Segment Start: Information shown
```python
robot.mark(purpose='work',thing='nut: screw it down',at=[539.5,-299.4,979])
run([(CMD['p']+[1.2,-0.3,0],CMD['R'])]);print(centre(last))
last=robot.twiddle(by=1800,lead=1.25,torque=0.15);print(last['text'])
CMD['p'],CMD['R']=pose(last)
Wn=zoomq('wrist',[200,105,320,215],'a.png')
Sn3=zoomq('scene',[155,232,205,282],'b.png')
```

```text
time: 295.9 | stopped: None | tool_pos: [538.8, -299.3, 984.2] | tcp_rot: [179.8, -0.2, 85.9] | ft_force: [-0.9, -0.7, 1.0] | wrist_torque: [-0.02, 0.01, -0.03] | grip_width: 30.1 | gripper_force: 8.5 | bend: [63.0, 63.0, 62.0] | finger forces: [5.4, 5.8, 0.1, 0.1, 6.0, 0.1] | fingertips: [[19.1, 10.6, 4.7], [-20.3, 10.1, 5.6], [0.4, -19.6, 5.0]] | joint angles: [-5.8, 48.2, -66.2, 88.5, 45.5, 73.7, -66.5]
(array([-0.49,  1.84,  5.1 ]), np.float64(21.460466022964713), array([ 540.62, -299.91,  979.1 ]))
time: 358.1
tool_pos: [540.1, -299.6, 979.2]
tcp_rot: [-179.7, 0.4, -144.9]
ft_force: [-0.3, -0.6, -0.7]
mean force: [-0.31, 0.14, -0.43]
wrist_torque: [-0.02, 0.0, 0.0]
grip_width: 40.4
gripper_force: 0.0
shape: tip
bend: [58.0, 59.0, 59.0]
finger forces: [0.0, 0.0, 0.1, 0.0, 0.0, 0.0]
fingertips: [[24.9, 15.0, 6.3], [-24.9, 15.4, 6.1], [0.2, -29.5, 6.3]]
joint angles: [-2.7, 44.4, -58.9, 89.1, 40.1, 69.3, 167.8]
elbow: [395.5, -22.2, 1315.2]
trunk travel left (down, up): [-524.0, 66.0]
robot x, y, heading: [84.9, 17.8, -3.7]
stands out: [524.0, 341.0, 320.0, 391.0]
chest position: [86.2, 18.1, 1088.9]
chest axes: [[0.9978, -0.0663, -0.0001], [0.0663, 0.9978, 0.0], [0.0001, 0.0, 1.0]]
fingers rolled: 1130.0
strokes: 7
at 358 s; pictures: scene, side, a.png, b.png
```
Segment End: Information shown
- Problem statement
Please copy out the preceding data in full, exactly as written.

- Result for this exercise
```python
robot.mark(purpose='work',thing='nut: screw it down',at=[539.5,-299.4,979])
run([(CMD['p']+[1.2,-0.3,0],CMD['R'])]);print(centre(last))
last=robot.twiddle(by=1800,lead=1.25,torque=0.15);print(last['text'])
CMD['p'],CMD['R']=pose(last)
Wn=zoomq('wrist',[200,105,320,215],'a.png')
Sn3=zoomq('scene',[155,232,205,282],'b.png')
```

```text
time: 295.9 | stopped: None | tool_pos: [538.8, -299.3, 984.2] | tcp_rot: [179.8, -0.2, 85.9] | ft_force: [-0.9, -0.7, 1.0] | wrist_torque: [-0.02, 0.01, -0.03] | grip_width: 30.1 | gripper_force: 8.5 | bend: [63.0, 63.0, 62.0] | finger forces: [5.4, 5.8, 0.1, 0.1, 6.0, 0.1] | fingertips: [[19.1, 10.6, 4.7], [-20.3, 10.1, 5.6], [0.4, -19.6, 5.0]] | joint angles: [-5.8, 48.2, -66.2, 88.5, 45.5, 73.7, -66.5]
(array([-0.49,  1.84,  5.1 ]), np.float64(21.460466022964713), array([ 540.62, -299.91,  979.1 ]))
time: 358.1
tool_pos: [540.1, -299.6, 979.2]
tcp_rot: [-179.7, 0.4, -144.9]
ft_force: [-0.3, -0.6, -0.7]
mean force: [-0.31, 0.14, -0.43]
wrist_torque: [-0.02, 0.0, 0.0]
grip_width: 40.4
gripper_force: 0.0
shape: tip
bend: [58.0, 59.0, 59.0]
finger forces: [0.0, 0.0, 0.1, 0.0, 0.0, 0.0]
fingertips: [[24.9, 15.0, 6.3], [-24.9, 15.4, 6.1], [0.2, -29.5, 6.3]]
joint angles: [-2.7, 44.4, -58.9, 89.1, 40.1, 69.3, 167.8]
elbow: [395.5, -22.2, 1315.2]
trunk travel left (down, up): [-524.0, 66.0]
robot x, y, heading: [84.9, 17.8, -3.7]
stands out: [524.0, 341.0, 320.0, 391.0]
chest position: [86.2, 18.1, 1088.9]
chest axes: [[0.9978, -0.0663, -0.0001], [0.0663, 0.9978, 0.0], [0.0001, 0.0, 1.0]]
fingers rolled: 1130.0
strokes: 7
at 358 s; pictures: scene, side, a.png, b.png
```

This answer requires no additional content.